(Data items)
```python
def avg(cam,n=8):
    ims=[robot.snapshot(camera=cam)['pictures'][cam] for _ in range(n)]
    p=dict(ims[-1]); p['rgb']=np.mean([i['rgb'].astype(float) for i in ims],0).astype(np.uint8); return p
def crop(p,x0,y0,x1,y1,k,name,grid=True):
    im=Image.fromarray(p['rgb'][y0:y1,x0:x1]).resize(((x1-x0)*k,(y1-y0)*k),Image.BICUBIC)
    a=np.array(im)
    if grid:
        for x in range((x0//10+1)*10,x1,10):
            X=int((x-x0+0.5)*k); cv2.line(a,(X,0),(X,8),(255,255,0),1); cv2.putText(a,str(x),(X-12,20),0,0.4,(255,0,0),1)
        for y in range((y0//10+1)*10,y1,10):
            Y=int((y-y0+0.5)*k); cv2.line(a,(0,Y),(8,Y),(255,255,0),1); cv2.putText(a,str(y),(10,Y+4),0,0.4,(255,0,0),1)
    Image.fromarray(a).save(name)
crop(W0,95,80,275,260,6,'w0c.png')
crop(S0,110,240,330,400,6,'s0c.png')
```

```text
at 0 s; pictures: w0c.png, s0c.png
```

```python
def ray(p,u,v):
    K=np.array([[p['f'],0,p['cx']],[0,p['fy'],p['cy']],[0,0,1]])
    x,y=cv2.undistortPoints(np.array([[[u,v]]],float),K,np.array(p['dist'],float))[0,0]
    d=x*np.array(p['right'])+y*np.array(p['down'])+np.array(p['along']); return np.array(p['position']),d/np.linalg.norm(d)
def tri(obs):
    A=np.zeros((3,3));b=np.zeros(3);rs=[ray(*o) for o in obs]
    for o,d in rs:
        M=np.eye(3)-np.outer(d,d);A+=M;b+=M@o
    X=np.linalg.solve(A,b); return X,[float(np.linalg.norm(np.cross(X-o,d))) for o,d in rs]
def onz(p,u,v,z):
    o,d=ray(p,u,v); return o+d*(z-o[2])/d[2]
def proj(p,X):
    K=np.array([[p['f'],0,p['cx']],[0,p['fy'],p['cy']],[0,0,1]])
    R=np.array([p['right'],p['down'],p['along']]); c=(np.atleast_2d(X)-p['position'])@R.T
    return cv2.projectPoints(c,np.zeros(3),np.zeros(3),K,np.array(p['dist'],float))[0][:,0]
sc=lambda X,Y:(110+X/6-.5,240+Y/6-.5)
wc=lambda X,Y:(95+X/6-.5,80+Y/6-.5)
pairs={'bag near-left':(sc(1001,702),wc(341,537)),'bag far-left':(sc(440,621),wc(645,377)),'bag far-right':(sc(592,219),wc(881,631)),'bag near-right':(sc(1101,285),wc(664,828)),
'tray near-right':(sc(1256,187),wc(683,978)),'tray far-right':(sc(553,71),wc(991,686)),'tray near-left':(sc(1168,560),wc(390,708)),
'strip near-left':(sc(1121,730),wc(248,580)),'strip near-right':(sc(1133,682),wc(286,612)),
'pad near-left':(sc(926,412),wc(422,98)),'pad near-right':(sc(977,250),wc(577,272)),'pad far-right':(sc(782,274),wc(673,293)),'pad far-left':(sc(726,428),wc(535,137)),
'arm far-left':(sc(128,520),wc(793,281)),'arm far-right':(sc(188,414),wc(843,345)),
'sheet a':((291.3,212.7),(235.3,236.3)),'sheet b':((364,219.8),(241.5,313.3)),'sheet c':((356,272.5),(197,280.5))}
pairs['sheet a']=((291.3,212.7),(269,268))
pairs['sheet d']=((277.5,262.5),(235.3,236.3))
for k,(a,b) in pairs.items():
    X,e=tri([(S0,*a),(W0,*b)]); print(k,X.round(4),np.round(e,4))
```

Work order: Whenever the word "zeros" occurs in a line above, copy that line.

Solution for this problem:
    A=np.zeros((3,3));b=np.zeros(3);rs=[ray(*o) for o in obs]
    return cv2.projectPoints(c,np.zeros(3),np.zeros(3),K,np.array(p['dist'],float))[0][:,0]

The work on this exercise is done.